Always interested in plants and wildlife I have some 2006 photographs of wildflowers in the FALLIS Pioneer Cemetery. The Boy Scouts mow the cemetery around the 4th of July so the wildflowers are not as vigorous as the glowing yellow masses of Ragworts in the Concord Cemetery in Whitley County, Indiana.

Spring beauty wildflowers and dandelions by Isaac's tombstone  Ragwort wildflowers by Isaac's tombstone

On the left April 18, 2006 I saw large numbers of Spring Beauty which looks like snowflakes in large masses. The often pink veined white flowers are smaller than dimes. This link to a photo on Illinois wildflowers was taken at a cemetery. The yellow flowers on left are Dandelions. On the right in Alan Price's photo are more Ragworts in bloom.

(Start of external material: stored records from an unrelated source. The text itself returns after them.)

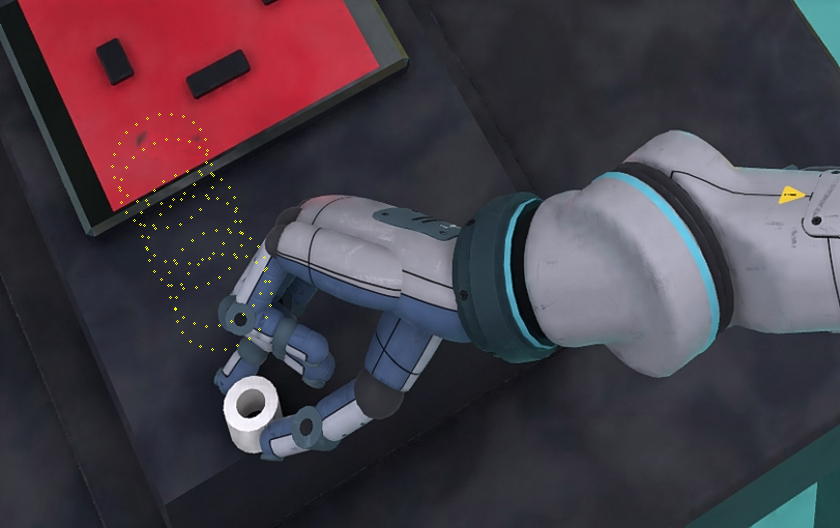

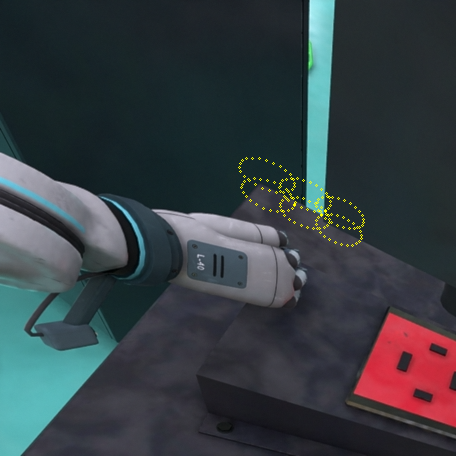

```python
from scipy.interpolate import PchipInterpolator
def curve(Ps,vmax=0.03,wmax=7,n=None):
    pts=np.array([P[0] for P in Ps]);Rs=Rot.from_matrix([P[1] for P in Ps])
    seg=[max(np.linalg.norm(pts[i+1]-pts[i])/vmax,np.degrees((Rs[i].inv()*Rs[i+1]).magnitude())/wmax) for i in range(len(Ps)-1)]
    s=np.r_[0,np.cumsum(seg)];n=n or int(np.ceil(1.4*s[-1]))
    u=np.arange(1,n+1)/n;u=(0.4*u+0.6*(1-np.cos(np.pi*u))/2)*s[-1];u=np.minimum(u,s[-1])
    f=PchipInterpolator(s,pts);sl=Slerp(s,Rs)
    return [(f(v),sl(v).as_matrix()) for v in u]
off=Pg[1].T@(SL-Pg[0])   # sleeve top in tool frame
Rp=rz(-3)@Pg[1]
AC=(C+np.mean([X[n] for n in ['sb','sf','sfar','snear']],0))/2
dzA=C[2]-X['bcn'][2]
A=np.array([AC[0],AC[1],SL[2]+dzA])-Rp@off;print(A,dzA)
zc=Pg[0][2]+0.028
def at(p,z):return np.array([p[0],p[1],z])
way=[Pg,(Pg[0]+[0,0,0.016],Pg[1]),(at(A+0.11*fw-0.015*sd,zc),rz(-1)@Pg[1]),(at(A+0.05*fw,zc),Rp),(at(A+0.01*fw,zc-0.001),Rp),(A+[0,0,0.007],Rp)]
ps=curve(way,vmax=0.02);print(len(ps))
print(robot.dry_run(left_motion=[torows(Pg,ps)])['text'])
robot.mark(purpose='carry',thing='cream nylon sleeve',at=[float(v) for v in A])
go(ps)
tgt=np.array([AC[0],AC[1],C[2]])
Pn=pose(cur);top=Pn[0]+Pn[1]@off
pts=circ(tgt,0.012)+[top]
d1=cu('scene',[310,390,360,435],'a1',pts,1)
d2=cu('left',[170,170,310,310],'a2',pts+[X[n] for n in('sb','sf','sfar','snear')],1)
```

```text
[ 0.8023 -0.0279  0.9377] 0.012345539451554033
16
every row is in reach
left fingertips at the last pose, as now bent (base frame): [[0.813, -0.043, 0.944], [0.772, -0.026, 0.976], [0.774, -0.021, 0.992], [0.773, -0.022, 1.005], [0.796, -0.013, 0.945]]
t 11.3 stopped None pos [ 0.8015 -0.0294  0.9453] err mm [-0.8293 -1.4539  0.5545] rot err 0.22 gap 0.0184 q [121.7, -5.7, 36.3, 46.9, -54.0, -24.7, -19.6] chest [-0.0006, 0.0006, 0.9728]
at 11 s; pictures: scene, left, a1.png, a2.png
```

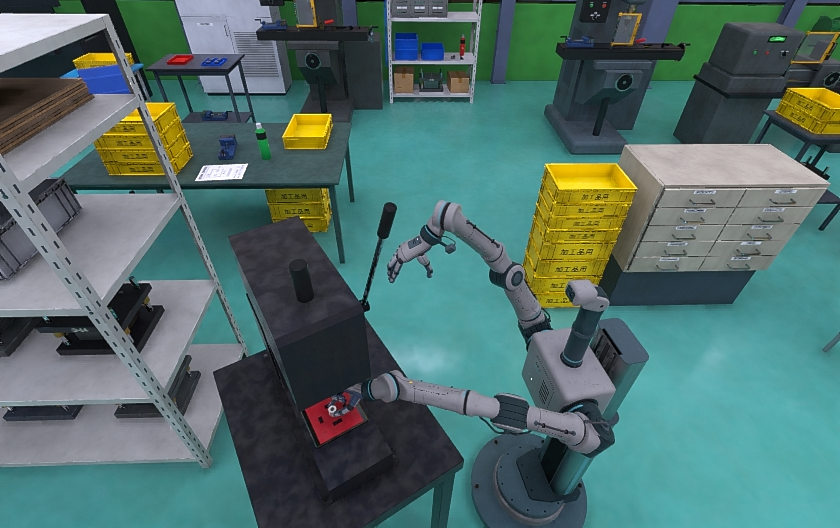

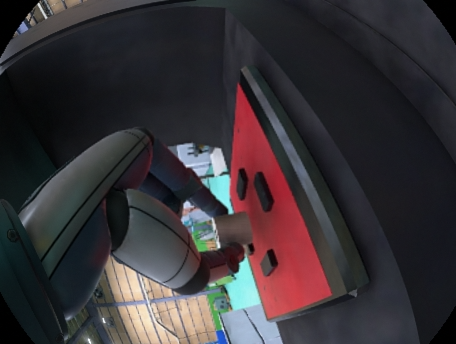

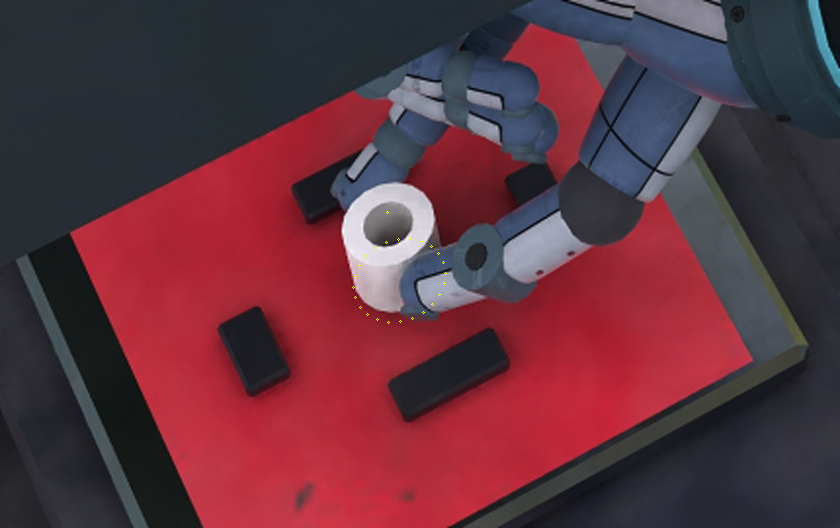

Ragwort and spring beauty wildflowers by Fence  Ragwort wildflowers by Flags

The Ragworts were not very tall when I visited in April 18 or when Alan Price volunteered to take photos April 30, 2006. The area on the left is the closest to what I saw in the Whitley County, Indiana cemetery. Because the cemetery is on a hill it always appears dry when I visit compared to wetter woodland areas which this time of year are muddy with pools of standing water. I cleaned the FALLIS tombstones in 2005 and took some of the Ragworts that I removed from the tombstones. They were twice as tall and thick in my city garden as they are in FALLIS Cemetery. Vigorous reseeders, they turned out to be a weedy mistake that I mostly removed. This Connecticut Wildflower link has useful information and close up photos. This Purdue University link indicates Ragwort is poisonous to livestock which could have been a serious problem in the pioneer days.

Pussytoe Flowers along fence  Six-spotted Beetles on Mercy's tombstone

On the left along the fence were blooming Pussy-toes. A confusing group of possibly 32 species this pussy-toe is probably Woman's Tobacco or Antennaria plantaginifolia on the USDA site. On the right these metallic green beetles found on the Mercy VAUGHAN FALLIS' tombstone are Six-Spotted Tiger Beetle, Cicindela sexguttata as seen close up on this web page. If I got too close they would fly away.

There were small groups of Toothworts by a bench in the back and scattered around the entire cemetery seen on this Illinois wildflower link.